Fokus perhatian sosiologi karya sastra adalah pada isi karya sastra, tujuan,
serta hal-hal lain yang tersirat dalam karya sastra itu sendiri dan yang
berkaitan dengan masalah sosial (Wellek dan Warren, 1994 dalam Wiyatmi,
2013, hlm. 45). Sosiologi karya sastra mengkaji sastra sebagai cermin
masyarakat. Apa yang tersirat dalam karya sastra dianggap
mencerminkan atau menggambarkan kembali realitas yang terdapat
dalam masyarakat.

Beberapa wilayah atau yang menjadi kajian utama dalam sosiologi


karya sastra meliputi:

1. isi karya sastra, tujuan, serta hal-hal lain yang tersirat dalam
karya sastra yang berkaitan dengan masalah sosial;
2. mengkaji sastra sebagai cermin masyarakat atau bias realita dari
kenyataan; dan
3. mengkaji sastra sebagai dokumen sosial budaya yang mencatat
kenyataan sosiobudaya suatu masyarakat pada masa tertentu
(Junus, 1986).

Sosiologi Pembaca

Sosiologi pembaca merupakan salah satu model kajian sosiologi sastra


yang memfokuskan perhatian kepada hubungan antara karya sastra
dengan pembaca (Wiyatmi, 2013, hlm. 60).

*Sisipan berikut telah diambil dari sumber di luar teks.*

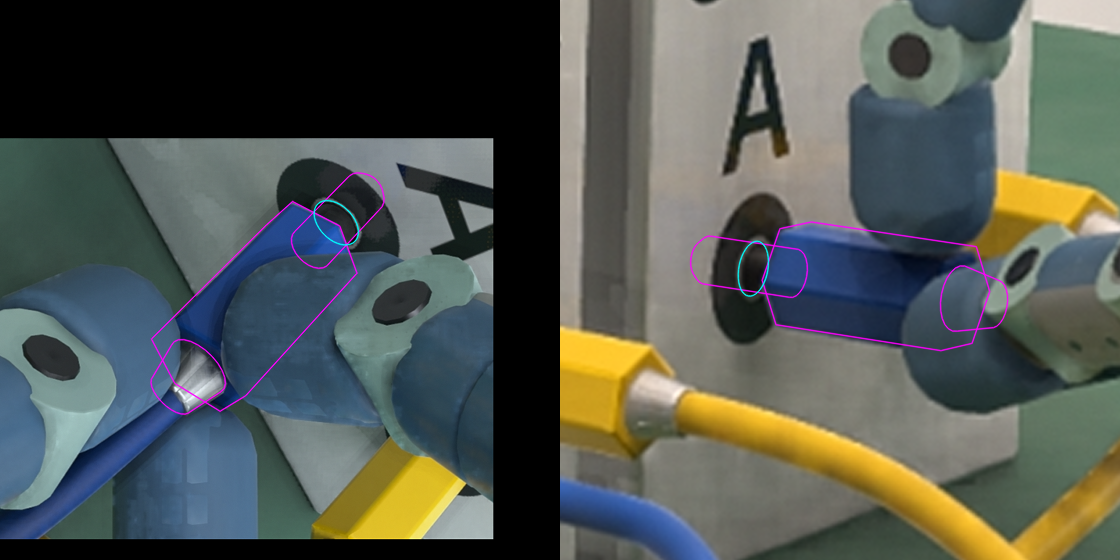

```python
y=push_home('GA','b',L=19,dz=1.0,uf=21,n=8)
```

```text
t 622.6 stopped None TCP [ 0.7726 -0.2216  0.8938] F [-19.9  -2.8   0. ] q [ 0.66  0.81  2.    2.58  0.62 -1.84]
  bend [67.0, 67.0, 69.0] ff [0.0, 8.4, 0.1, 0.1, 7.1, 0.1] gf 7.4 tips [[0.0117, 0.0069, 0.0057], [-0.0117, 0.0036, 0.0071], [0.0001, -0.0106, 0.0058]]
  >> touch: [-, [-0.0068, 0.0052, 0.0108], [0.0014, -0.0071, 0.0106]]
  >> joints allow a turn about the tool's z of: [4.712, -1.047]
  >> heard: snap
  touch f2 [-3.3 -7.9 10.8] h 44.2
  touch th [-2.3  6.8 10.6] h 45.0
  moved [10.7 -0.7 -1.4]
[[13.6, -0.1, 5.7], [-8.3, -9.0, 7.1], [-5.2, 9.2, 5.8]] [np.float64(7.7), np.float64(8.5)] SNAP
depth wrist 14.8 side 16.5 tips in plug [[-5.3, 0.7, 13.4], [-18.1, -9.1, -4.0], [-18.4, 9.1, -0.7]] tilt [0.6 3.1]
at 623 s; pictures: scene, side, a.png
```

Hal-hal yang menjadi
wilayah kajian sosiologi pembaca antara lain adalah:

1. permasalahan pembaca dan dampak sosial karya sastra,


2. sejauh mana karya sastra ditentukan atau tergantung dari latar
sosial,
3. perubahan dan perkembangan sosial (Wellek dan Warren, 1994
dalam Wiyatmi, 2013, hlm. 60).

4. Sosiologi pembaca juga mengkaji fungsi sosial sastra, mengkaji


sampai berapa jauh nilai sastra berkaitan dengan nilai sosial.

Pembaca

Pembaca merupakan audiens yang dituju oleh pengarang dalam


menciptakan karya sastranya. Dalam hubungannya dengan
masyarakat pembaca atau publiknya, menurut Wellek dan Warren
(1994), seorang sastrawan tidak hanya mengikuti selera publiknya
atau pelindungnya, tetapi juga dapat menciptakan publiknya.
Menurutnya, banyak sastrawan yang melakukan hal tersebut,
misalnya penyair Coleridge. Sastrawan baru, harus menciptakan cita
rasa baru untuk dinikmati oleh publiknya. Perlu dilakukan kajian
secara empiris mengenai siapa sajakah pembaca yang secara nyata
(riel) membaca karya-karya pengarang tertentu.

Perlu dilakukan kajian secara empiris mengenai siapa sajakah pembaca


yang secara nyata (riel) membaca karya-karya pengarang tertentu.